Порой, когда заходила речь о деньгах, — а мне об этом щекотливом предмете лишнего знать не полага­лось, — президент с вице-президентом запирались в сортире и там подсчитывали будущие доходы; закон­чив обсуждение, они возвращались в зал. Несколько лет спустя я поехал в Лондон по приглашению одного из самых известных в мире режиссеров, который ре­шил стать еще и продюсером; в какой-то момент, изви­нившись передо мной, он вместе со своим финансо­вым советником удалился в сортир, где они беседова­ли ровно полчаса; и в данном случае мне не следовало знать слишком много. Жаль, что хороший фильм все­гда получается случайно, а не в результате работы ума и воображения. В Мадриде мне пришлось сидеть в од­ной комнате с режиссером, его секретаршей и ком­мерческим директором; еще там постоянно торчали два агента, представлявшие интересы своих клиентов — голливудских актеров. Если, предположим, мы обсуждали какую-то сцену с участием актера Икс, в разговор немедленно встревал агент Игрека и выра­жал протест: мол, сцена чересчур длинна и публика начнет интересоваться актером Икс больше, чем акте­ром Игрек Режиссер приходил в бешенство, но он за­висел от десятка дураков, пекущихся об интересах ак­теров, продюсера, банка и так далее. Не могу сказать, откуда берутся хорошие фильмы; и не знаю, есть ли че­ловек, который способен это объяснить.

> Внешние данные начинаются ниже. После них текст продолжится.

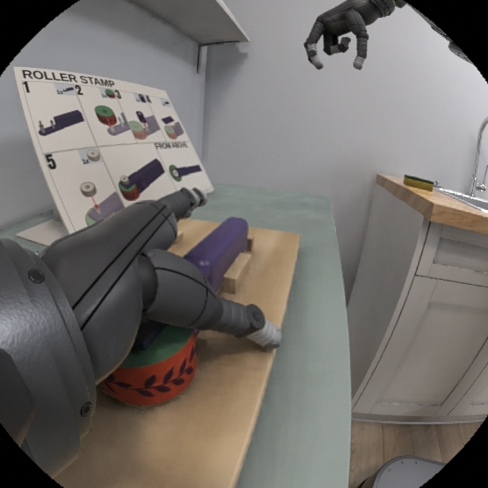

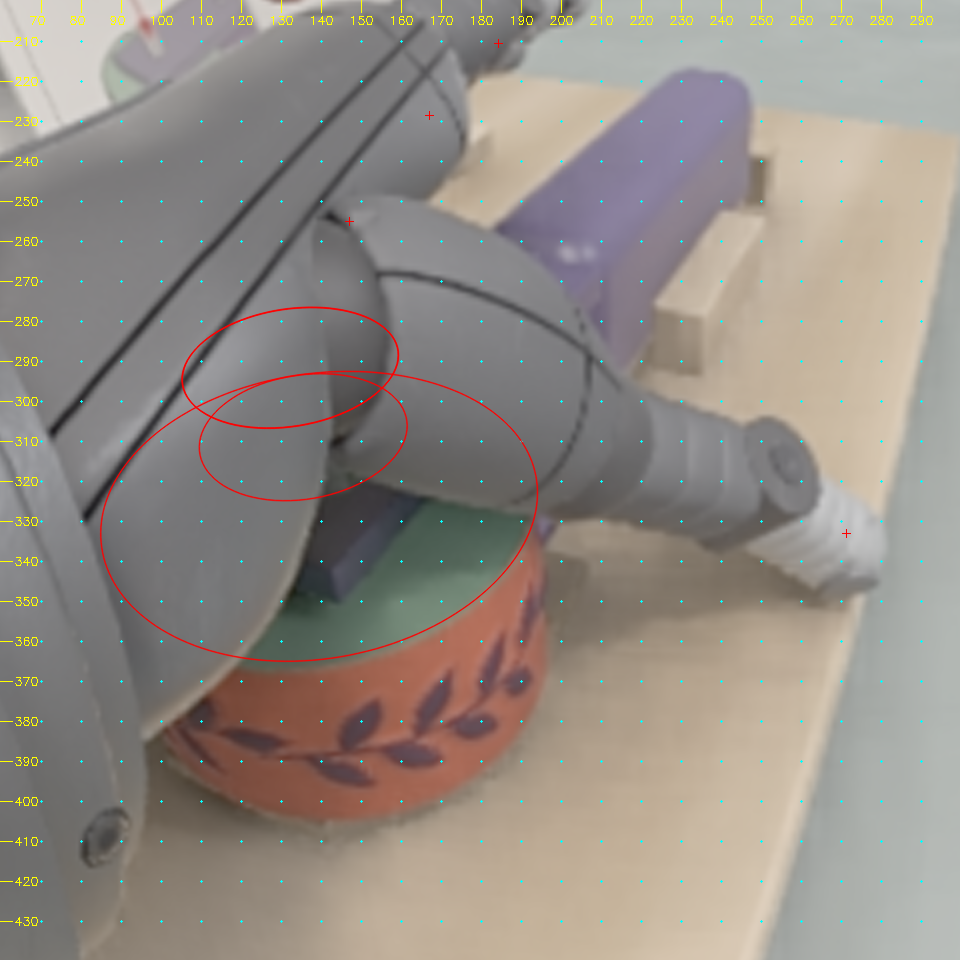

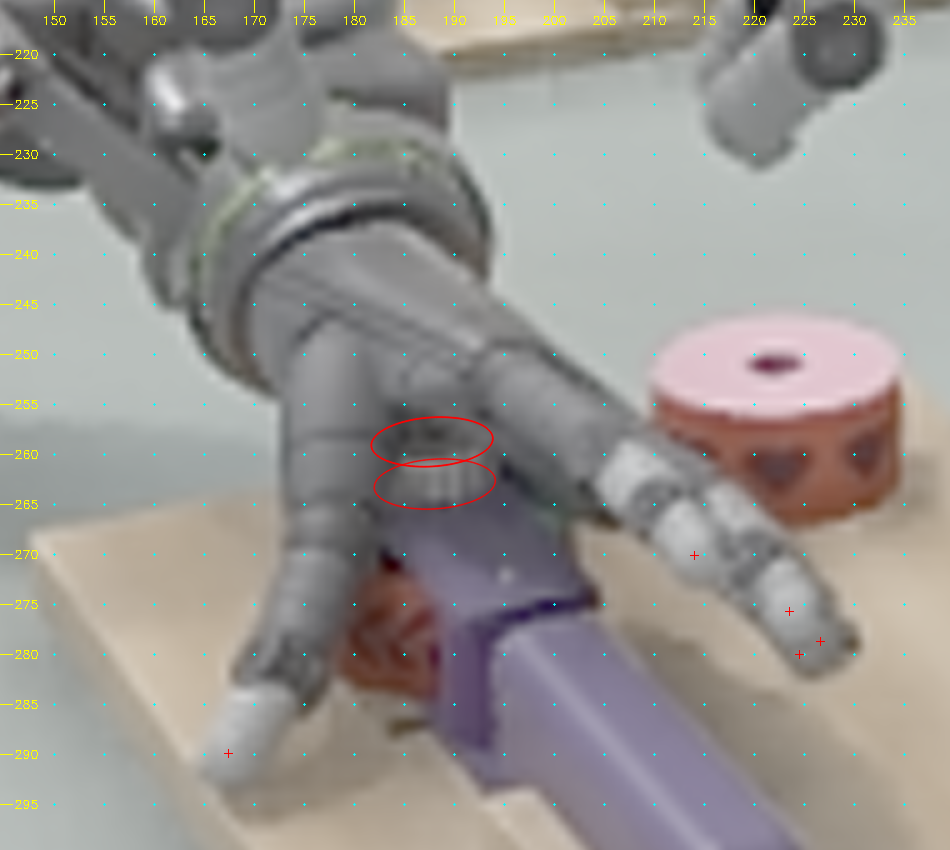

Сидя однажды в плавках в гостинице «Виктория» и ведя светскую беседу с соседями-головорезами, я уви­дел, что в вестибюль входит моя бывшая жена, с кото­рой я во гневе порвал два года назад. Я только-только кончил бриться и держал в руке бритву и дырявую сал­фетку — свои туалетные принадлежности. Чтобы поз­дороваться с любимой женщиной, я положил их на стол и шагнул к ней навстречу, но тут же, поняв, какую ужасную совершил оплошность, обернулся: бритва и рваная тряпка исчезли. Кто-то, воспользовавшись тем, что я на мгновение отдался страстям, слямзил и то и другое. У меня осталась только жена; посмотрев на нее и будучи по натуре романтиком, я произвел беглый анализ своих чувств; убедившись, что абсолютно ни­чего не имею против западногерманской валюты, я ре­шил жениться на Соне вторично.

Так я уехал из Израиля и перестал думать о commies. Появились заботы поважнее: немецкая оккупация, за­кончившаяся для всех много лет назад, для меня нача­лась снова.